# Linear independence of a vectors satisfying certain relationships with respect to a linear transformation

Let $V$ be a vector space, $T : V \to V$ a linear transformation, and $v_1, v_2, v_3$ be nonzero vectors in $V$ such that $T(v_1)=v_1, T(v_2)=v_1 + v_2, T(v_3)=v_2 + v_3.$ Prove that the vectors $v_1, v_2, v_3$ are linearly independent.
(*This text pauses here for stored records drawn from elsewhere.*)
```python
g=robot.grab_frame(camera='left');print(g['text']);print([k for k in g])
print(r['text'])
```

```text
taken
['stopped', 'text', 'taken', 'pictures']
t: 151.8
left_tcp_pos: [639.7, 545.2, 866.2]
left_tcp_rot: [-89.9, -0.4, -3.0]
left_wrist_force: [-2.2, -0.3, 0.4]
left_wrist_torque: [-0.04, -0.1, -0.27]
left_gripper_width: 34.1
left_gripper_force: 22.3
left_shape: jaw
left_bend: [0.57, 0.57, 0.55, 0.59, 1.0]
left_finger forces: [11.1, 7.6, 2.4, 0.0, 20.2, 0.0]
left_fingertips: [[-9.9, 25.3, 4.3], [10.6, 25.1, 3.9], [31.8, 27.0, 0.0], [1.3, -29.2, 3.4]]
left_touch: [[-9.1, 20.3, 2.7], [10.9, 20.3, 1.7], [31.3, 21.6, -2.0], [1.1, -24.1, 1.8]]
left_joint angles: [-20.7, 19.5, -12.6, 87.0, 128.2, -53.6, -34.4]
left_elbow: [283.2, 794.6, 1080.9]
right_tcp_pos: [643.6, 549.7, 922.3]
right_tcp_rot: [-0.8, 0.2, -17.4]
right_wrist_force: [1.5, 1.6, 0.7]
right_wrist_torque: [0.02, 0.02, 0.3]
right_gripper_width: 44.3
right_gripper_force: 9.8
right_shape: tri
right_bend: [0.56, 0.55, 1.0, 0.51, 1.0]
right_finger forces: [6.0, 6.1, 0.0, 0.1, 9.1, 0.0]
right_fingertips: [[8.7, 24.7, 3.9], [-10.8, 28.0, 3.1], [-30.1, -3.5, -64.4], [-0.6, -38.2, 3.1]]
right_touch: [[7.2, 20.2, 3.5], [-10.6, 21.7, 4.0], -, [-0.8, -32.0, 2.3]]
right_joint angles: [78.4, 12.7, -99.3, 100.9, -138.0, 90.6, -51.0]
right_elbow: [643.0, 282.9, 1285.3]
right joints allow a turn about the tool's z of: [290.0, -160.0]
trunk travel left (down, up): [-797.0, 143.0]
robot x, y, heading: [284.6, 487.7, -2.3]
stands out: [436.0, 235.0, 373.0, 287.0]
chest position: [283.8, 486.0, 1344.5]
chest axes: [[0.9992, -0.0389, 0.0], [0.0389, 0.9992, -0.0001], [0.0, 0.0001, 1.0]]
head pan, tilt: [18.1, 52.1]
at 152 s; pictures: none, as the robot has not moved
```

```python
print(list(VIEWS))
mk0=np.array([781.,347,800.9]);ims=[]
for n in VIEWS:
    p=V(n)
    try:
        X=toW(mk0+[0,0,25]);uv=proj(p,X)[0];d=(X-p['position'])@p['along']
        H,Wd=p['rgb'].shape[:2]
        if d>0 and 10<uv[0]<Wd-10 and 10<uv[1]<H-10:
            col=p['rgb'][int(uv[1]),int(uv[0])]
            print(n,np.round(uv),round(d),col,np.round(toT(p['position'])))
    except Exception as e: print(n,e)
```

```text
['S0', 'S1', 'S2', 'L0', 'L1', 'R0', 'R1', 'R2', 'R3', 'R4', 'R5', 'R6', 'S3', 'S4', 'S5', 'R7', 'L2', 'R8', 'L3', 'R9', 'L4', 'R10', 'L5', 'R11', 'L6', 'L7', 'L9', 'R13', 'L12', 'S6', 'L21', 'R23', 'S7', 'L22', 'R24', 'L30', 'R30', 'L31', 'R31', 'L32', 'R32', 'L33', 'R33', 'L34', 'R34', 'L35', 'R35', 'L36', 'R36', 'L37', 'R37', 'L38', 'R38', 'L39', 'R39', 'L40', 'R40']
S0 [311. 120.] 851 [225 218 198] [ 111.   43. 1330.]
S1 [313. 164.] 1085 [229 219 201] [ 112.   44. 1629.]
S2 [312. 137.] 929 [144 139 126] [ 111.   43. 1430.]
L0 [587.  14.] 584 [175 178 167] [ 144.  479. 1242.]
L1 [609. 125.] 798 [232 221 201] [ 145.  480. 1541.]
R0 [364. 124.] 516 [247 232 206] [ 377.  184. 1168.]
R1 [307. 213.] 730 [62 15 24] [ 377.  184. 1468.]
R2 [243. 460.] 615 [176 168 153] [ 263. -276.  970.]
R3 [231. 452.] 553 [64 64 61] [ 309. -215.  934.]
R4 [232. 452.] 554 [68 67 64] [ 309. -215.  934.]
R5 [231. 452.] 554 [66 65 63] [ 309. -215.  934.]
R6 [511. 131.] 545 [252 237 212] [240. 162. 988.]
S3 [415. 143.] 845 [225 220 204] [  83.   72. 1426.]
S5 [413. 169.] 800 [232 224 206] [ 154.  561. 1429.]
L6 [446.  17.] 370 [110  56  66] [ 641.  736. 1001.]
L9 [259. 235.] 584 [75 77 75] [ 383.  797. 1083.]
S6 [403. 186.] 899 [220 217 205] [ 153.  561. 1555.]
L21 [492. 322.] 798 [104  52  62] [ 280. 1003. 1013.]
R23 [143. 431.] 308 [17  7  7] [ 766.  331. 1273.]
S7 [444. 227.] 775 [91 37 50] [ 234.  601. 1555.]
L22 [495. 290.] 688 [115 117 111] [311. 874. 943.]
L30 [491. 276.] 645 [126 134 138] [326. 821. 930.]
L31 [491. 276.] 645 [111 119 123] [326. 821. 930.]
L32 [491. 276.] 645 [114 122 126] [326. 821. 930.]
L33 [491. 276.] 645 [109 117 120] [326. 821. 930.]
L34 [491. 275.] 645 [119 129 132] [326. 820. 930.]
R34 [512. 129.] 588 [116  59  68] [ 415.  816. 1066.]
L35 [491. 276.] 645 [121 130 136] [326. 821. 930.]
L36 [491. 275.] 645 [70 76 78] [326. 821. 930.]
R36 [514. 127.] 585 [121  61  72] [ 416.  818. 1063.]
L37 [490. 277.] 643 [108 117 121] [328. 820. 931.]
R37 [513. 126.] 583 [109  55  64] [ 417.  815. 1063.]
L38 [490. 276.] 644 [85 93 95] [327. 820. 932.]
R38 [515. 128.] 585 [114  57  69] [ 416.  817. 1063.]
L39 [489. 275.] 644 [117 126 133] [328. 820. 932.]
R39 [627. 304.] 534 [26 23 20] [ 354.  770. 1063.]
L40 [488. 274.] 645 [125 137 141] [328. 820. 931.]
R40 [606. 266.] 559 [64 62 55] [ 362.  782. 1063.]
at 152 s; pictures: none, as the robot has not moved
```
I'm confused as to where to start. Does it involve using the properties of a linear transformation?

## 1 Answer

A typical method for showing linear independence is to assume dependence and derive a contraction. Suppose the vectors are dependent, so that there are constants $\alpha_i$ not all zero so that $$\alpha_1 v_1 + \alpha_2 v_2 + \alpha_3 v_3 = 0 .$$ Now, apply $T$ and use linearity.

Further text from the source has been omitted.